From Casetext: Smarter Legal Research

Ocrant v. Dean Witter Company, Inc.

United States Court of Appeals, Tenth Circuit
Sep 18, 1974
502 F.2d 854 (10th Cir. 1974)

Summary

In Ocrant v. Dean Witter Company, Inc., 10 Cir., 502 F.2d 854, by way of dicta, and citing Buttrey, we recognized that "in an appropriate case, violations of exchange rules designed for customer protection might give rise to a private cause of action * * *."

Summary of this case from Utah State University v. Bear, Stearns Co.

Opinion

No. 74-1012.

Argued July 12, 1974.

Decided September 18, 1974.

John W. McKendree, of Hemminger, McKendree, Vamos Elliott, P. C., Denver, Colo., for appellant.

D. Monte Pascoe, Denver, Colo. (Ireland, Stapleton, Pryor Holmes, P. C., and William G. Imig, Denver, Colo., with him on the brief), for appellee.

Appeal from the United States District Court for the District of Colorado.

Before HILL, SETH and HOLLOWAY, Circuit Judges.


Nancy H. Ocrant, the plaintiff, appeals from a directed verdict for the defendant in her action premised on allegedly unauthorized transactions in an account maintained in her name with the defendant brokerage house.

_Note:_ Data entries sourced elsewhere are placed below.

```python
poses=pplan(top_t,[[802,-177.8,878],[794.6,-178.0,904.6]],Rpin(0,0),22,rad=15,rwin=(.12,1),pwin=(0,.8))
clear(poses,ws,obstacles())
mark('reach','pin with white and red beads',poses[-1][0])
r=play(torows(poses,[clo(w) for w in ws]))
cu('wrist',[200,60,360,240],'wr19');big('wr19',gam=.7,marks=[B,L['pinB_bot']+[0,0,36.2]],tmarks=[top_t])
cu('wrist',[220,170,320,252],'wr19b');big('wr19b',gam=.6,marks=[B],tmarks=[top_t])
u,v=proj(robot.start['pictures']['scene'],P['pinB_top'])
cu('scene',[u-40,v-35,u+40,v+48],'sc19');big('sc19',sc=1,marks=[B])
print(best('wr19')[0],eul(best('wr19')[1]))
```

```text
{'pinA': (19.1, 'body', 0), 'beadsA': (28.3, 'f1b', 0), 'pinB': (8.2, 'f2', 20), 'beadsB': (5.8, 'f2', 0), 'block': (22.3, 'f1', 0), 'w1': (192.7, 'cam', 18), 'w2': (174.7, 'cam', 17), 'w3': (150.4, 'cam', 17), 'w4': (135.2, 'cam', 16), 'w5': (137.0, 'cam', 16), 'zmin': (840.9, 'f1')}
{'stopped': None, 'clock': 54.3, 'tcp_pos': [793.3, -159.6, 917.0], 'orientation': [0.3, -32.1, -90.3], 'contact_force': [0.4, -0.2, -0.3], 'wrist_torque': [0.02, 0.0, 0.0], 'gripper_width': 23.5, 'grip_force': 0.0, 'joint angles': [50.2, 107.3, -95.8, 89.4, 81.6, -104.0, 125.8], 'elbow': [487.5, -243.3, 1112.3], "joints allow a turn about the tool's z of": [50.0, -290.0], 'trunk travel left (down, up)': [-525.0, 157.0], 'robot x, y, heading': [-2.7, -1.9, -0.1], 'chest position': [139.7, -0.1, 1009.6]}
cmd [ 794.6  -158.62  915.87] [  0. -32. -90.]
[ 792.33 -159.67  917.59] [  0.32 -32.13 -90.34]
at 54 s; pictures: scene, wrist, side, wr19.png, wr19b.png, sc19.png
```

Her complaint listed several theories upon which she sought to recover.

The plaintiff, during the period with which we are concerned, was married to Lawrence Ocrant, an active investor in the stock market and a licensed broker. He maintained several large accounts with the defendant Dean Witter's Denver office, all of which were managed by Lewis A. Waldbaum, an agent and vice president of the firm. Mr. Ocrant was a daily visitor to the Denver Dean Witter offices, and he and Mr. Waldbaum were close personal friends and their families were together on numerous social occasions. Throughout the period in question Mr. Ocrant actively directed the transactions in his accounts. He was a heavy trader, and the turnover in his accounts was rapid. Many of his securities were held for only a few days before being sold or traded.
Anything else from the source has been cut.